Fast-forward to last week and it’s a totally different scenario.

First, the row covers I use in the fall are what one might call large. I bought this big roll of Agribon fabric from Johnny’s Selected Seeds a few years back and have used part of it every year since.

To start with, the fabric is 30 feet wide.

Yes, you read that right.

Then I cut it to the length of the garden, which is about 40 feet long, with enough added length on the ends so it can drape down over taller plants.

I believe we have entered “size of a sail” territory.

So there I was, with gracious help from my sister, trying to wrassle this giant piece of cloth over the plants. Before we even started, there was some air movement. But it seemed to pick up, shall we say, as we tried to pull the fabric across the west side of the garden, which is where the majority of the short plants are growing.

By the time I had cut a new piece from the roll to cover up the other half of the garden – where the tall plants are growing – we were in a stiff wind. We started to pull the row cover across the taller plants, but the wind kept plastering the cloth against the poles and the pole beans, making it close to impossible to lift the cover up and over.

Impossible, at least, until we got it up and over and then the whole thing turned into a parachute, surging into the air as we tried to tie it down or anchor it with very large rocks.

Oh, but the fun didn’t stop there.

I kept the row covers on until the weekend, when the forecast had the temperatures going up, seemingly for the next few days. As I was putting away the last big cover by squashing it back into its plastic bin, the container started to slide across the tiny slope of lawn at garden’s edge until I lost my balance and went headfirst into the bin and then onto the ground, tumbling over the bin and catching my feet in the loose row cover.

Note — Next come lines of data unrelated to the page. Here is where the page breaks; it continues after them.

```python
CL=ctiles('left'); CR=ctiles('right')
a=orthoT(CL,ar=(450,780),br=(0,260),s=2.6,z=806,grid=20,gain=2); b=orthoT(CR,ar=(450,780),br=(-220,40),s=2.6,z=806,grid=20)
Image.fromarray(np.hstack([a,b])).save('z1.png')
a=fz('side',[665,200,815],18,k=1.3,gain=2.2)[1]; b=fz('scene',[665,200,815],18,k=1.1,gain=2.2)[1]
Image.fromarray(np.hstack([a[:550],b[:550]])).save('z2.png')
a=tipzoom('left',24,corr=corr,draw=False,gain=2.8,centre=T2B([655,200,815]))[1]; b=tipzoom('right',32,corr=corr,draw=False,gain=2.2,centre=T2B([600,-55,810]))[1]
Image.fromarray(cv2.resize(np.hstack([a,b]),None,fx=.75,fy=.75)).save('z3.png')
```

I stayed down for a while, contemplating life and wondering if I’d broken something or if I might be bleeding. Other than a cramp in my foot and a wrench of my hip, I was unscathed.

That was that, I thought, putting away the row cover and thinking that at the next mention of frost I would just let it all freeze.

My resolve lasted until the following Monday when a frost threatened again.

There I was, wrestling the giant row cover across the squash and peppers and up over the pole beans again.

But I wasn’t alone.

There should be another definition for “shoot the breeze.”